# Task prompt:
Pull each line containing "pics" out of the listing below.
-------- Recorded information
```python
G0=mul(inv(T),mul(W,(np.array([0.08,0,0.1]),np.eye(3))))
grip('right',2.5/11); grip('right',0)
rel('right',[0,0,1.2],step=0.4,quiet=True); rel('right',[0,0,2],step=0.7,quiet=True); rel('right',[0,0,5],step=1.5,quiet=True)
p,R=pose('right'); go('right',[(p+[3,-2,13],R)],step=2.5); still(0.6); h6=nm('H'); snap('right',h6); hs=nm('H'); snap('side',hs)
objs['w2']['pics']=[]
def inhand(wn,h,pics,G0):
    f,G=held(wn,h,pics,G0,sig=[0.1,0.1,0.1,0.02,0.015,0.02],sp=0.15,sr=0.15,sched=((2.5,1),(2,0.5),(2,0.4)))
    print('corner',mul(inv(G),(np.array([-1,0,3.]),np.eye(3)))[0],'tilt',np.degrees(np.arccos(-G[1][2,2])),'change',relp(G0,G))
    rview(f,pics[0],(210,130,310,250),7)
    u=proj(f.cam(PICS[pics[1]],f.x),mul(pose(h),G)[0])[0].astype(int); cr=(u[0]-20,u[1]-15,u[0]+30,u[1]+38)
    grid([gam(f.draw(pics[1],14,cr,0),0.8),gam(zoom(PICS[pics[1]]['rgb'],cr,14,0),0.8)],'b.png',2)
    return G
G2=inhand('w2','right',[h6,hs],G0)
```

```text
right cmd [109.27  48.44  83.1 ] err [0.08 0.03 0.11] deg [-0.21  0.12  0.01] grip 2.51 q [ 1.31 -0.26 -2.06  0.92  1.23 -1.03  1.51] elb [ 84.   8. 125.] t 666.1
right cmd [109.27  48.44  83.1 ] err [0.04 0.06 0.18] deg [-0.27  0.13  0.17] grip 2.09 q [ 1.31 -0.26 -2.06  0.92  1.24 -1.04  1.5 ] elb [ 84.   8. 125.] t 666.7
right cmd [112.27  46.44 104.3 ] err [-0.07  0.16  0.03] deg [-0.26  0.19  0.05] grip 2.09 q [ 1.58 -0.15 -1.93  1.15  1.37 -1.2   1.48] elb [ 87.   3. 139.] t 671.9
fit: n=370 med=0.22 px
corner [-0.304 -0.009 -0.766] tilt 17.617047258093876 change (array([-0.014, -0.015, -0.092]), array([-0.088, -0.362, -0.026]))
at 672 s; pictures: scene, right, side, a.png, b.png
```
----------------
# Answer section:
objs['w2']['pics']=[]
def inhand(wn,h,pics,G0):
    f,G=held(wn,h,pics,G0,sig=[0.1,0.1,0.1,0.02,0.015,0.02],sp=0.15,sr=0.15,sched=((2.5,1),(2,0.5),(2,0.4)))
    rview(f,pics[0],(210,130,310,250),7)
    u=proj(f.cam(PICS[pics[1]],f.x),mul(pose(h),G)[0])[0].astype(int); cr=(u[0]-20,u[1]-15,u[0]+30,u[1]+38)
    grid([gam(f.draw(pics[1],14,cr,0),0.8),gam(zoom(PICS[pics[1]]['rgb'],cr,14,0),0.8)],'b.png',2)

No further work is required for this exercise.